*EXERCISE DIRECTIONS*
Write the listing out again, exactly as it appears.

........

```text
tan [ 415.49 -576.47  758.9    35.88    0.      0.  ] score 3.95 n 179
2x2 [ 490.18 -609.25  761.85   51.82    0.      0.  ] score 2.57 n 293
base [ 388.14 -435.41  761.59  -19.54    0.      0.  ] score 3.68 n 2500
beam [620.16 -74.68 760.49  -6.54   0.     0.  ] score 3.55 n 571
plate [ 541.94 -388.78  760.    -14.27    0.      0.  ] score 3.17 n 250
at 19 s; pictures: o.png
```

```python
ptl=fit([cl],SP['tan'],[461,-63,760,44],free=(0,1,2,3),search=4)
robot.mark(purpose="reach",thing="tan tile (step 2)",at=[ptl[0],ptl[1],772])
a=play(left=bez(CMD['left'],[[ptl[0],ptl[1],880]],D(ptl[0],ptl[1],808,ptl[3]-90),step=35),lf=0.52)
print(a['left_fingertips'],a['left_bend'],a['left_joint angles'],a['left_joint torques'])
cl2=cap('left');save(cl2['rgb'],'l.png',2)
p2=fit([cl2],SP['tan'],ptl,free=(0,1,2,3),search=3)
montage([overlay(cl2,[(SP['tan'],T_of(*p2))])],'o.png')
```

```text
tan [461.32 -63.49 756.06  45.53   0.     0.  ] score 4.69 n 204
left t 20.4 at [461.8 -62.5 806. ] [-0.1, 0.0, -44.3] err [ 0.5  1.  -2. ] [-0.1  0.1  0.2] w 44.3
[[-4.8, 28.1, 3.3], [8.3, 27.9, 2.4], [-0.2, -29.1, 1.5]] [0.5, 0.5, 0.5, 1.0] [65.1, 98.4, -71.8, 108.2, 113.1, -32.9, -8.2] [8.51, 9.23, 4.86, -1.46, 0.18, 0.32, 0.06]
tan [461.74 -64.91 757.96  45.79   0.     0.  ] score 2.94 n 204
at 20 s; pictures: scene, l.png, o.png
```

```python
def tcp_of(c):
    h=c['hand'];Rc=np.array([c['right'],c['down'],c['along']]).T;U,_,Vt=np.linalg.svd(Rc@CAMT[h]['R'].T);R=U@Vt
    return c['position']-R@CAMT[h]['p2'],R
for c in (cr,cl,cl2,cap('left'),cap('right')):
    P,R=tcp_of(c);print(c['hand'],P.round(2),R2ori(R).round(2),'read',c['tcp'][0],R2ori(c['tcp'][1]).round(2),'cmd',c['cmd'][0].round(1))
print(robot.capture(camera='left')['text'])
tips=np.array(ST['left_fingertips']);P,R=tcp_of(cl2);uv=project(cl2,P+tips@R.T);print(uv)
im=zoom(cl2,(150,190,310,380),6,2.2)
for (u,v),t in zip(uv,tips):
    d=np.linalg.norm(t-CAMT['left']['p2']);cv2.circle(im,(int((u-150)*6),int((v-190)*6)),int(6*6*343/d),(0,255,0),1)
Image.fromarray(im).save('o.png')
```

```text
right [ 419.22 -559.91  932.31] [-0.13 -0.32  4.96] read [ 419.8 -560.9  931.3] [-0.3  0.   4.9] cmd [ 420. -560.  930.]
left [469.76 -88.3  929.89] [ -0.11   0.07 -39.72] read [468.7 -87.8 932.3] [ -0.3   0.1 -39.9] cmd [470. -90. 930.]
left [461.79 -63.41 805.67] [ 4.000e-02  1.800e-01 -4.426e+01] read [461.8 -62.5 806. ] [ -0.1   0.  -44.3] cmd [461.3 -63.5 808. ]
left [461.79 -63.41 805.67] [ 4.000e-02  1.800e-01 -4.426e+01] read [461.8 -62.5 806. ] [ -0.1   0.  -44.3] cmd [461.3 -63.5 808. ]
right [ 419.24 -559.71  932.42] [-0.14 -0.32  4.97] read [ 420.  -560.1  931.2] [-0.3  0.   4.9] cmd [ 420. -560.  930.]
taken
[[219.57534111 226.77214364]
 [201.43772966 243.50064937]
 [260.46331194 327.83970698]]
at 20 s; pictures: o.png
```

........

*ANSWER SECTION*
```text
tan [ 415.49 -576.47  758.9    35.88    0.      0.  ] score 3.95 n 179
2x2 [ 490.18 -609.25  761.85   51.82    0.      0.  ] score 2.57 n 293
base [ 388.14 -435.41  761.59  -19.54    0.      0.  ] score 3.68 n 2500
beam [620.16 -74.68 760.49  -6.54   0.     0.  ] score 3.55 n 571
plate [ 541.94 -388.78  760.    -14.27    0.      0.  ] score 3.17 n 250
at 19 s; pictures: o.png
```

```python
ptl=fit([cl],SP['tan'],[461,-63,760,44],free=(0,1,2,3),search=4)
robot.mark(purpose="reach",thing="tan tile (step 2)",at=[ptl[0],ptl[1],772])
a=play(left=bez(CMD['left'],[[ptl[0],ptl[1],880]],D(ptl[0],ptl[1],808,ptl[3]-90),step=35),lf=0.52)
print(a['left_fingertips'],a['left_bend'],a['left_joint angles'],a['left_joint torques'])
cl2=cap('left');save(cl2['rgb'],'l.png',2)
p2=fit([cl2],SP['tan'],ptl,free=(0,1,2,3),search=3)
montage([overlay(cl2,[(SP['tan'],T_of(*p2))])],'o.png')
```

```text
tan [461.32 -63.49 756.06  45.53   0.     0.  ] score 4.69 n 204
left t 20.4 at [461.8 -62.5 806. ] [-0.1, 0.0, -44.3] err [ 0.5  1.  -2. ] [-0.1  0.1  0.2] w 44.3
[[-4.8, 28.1, 3.3], [8.3, 27.9, 2.4], [-0.2, -29.1, 1.5]] [0.5, 0.5, 0.5, 1.0] [65.1, 98.4, -71.8, 108.2, 113.1, -32.9, -8.2] [8.51, 9.23, 4.86, -1.46, 0.18, 0.32, 0.06]
tan [461.74 -64.91 757.96  45.79   0.     0.  ] score 2.94 n 204
at 20 s; pictures: scene, l.png, o.png
```

```python
def tcp_of(c):
    h=c['hand'];Rc=np.array([c['right'],c['down'],c['along']]).T;U,_,Vt=np.linalg.svd(Rc@CAMT[h]['R'].T);R=U@Vt
    return c['position']-R@CAMT[h]['p2'],R
for c in (cr,cl,cl2,cap('left'),cap('right')):
    P,R=tcp_of(c);print(c['hand'],P.round(2),R2ori(R).round(2),'read',c['tcp'][0],R2ori(c['tcp'][1]).round(2),'cmd',c['cmd'][0].round(1))
print(robot.capture(camera='left')['text'])
tips=np.array(ST['left_fingertips']);P,R=tcp_of(cl2);uv=project(cl2,P+tips@R.T);print(uv)
im=zoom(cl2,(150,190,310,380),6,2.2)
for (u,v),t in zip(uv,tips):
    d=np.linalg.norm(t-CAMT['left']['p2']);cv2.circle(im,(int((u-150)*6),int((v-190)*6)),int(6*6*343/d),(0,255,0),1)
Image.fromarray(im).save('o.png')
```

```text
right [ 419.22 -559.91  932.31] [-0.13 -0.32  4.96] read [ 419.8 -560.9  931.3] [-0.3  0.   4.9] cmd [ 420. -560.  930.]
left [469.76 -88.3  929.89] [ -0.11   0.07 -39.72] read [468.7 -87.8 932.3] [ -0.3   0.1 -39.9] cmd [470. -90. 930.]
left [461.79 -63.41 805.67] [ 4.000e-02  1.800e-01 -4.426e+01] read [461.8 -62.5 806. ] [ -0.1   0.  -44.3] cmd [461.3 -63.5 808. ]
left [461.79 -63.41 805.67] [ 4.000e-02  1.800e-01 -4.426e+01] read [461.8 -62.5 806. ] [ -0.1   0.  -44.3] cmd [461.3 -63.5 808. ]
right [ 419.24 -559.71  932.42] [-0.14 -0.32  4.97] read [ 420.  -560.1  931.2] [-0.3  0.   4.9] cmd [ 420. -560.  930.]
taken
[[219.57534111 226.77214364]
 [201.43772966 243.50064937]
 [260.46331194 327.83970698]]
at 20 s; pictures: o.png
```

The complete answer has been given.